Peel had been Yorkshire's leading spinner for over a decade and was the bowler who had won England the 1894 Sydney Test on a sticky after a hangover of his own (see entry). He was 40 by August 1897, with a county pay packet that funded a heavy after-hours life.
Yorkshire were playing Middlesex at Sheffield. Peel was already on warnings from earlier in the season. On the third morning he came onto the field visibly drunk; Yorkshire captain Lord Hawke pulled him aside and ordered him to leave. Peel refused; Hawke insisted; Peel was led off. The committee met that evening and suspended him for the rest of the season for 'presenting himself on the field in a state of intoxication.'
The famous embellishment — that Peel had urinated on the pitch — first appeared in print in 1968 in Cricket Quarterly, written by E.W. Swanton.
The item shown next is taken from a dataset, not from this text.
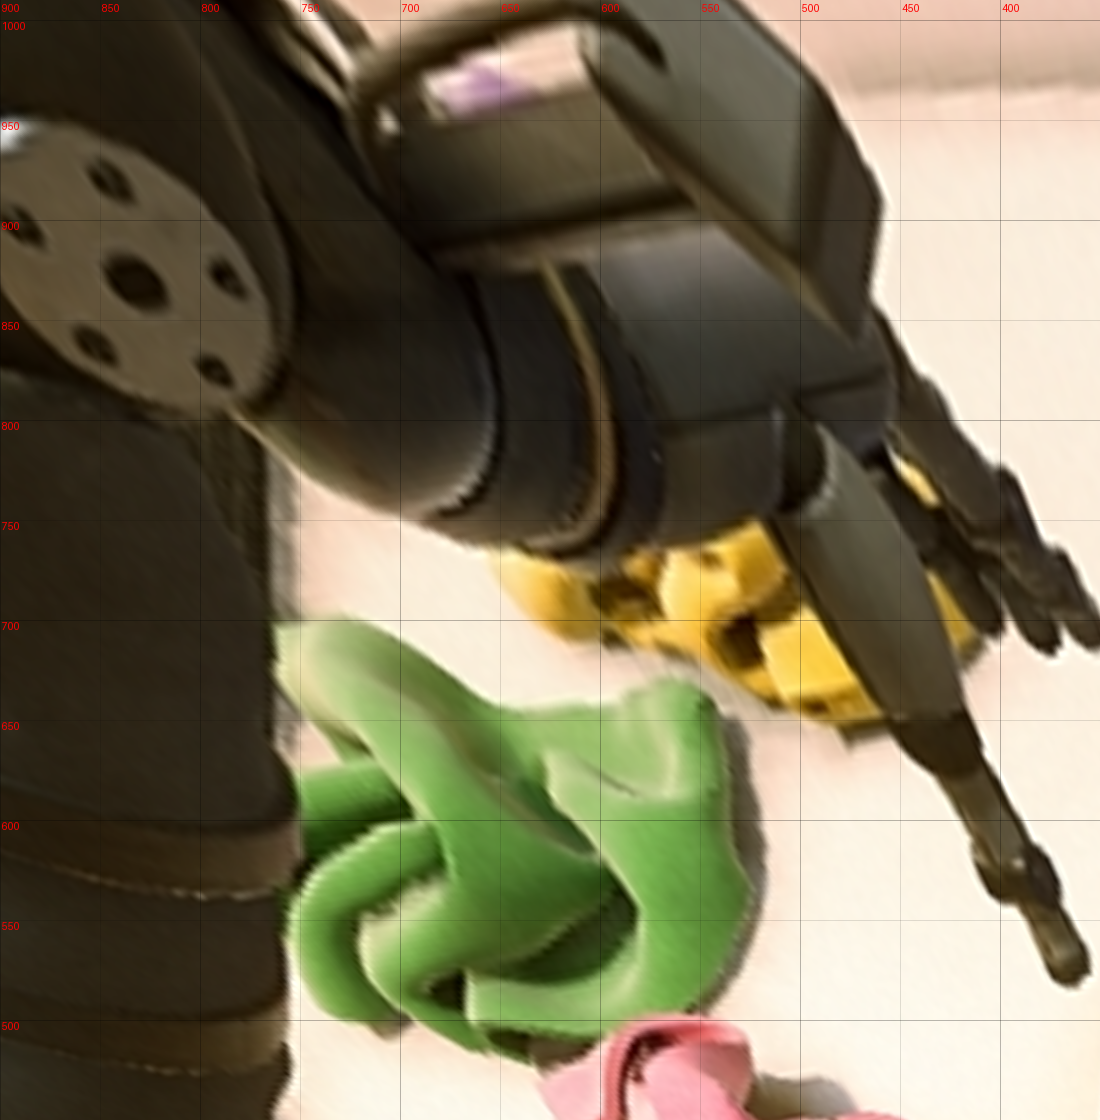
Mick Pope's 2005 biography traced the rumour and concluded it was unfounded; no contemporary account from 1897 mentions it. What is documented is that Peel's drunkenness had been a chronic problem and that Lord Hawke had decided, in conversation with the committee earlier in the summer, that one more incident would end Peel's career.
In February 1898, at the Yorkshire annual dinner in Scarborough, Hawke announced that 'Peel will not play for Yorkshire again as long as I am captain.' He never did. He played one more season of Lancashire League cricket and died, in modest circumstances, in 1941 aged 84.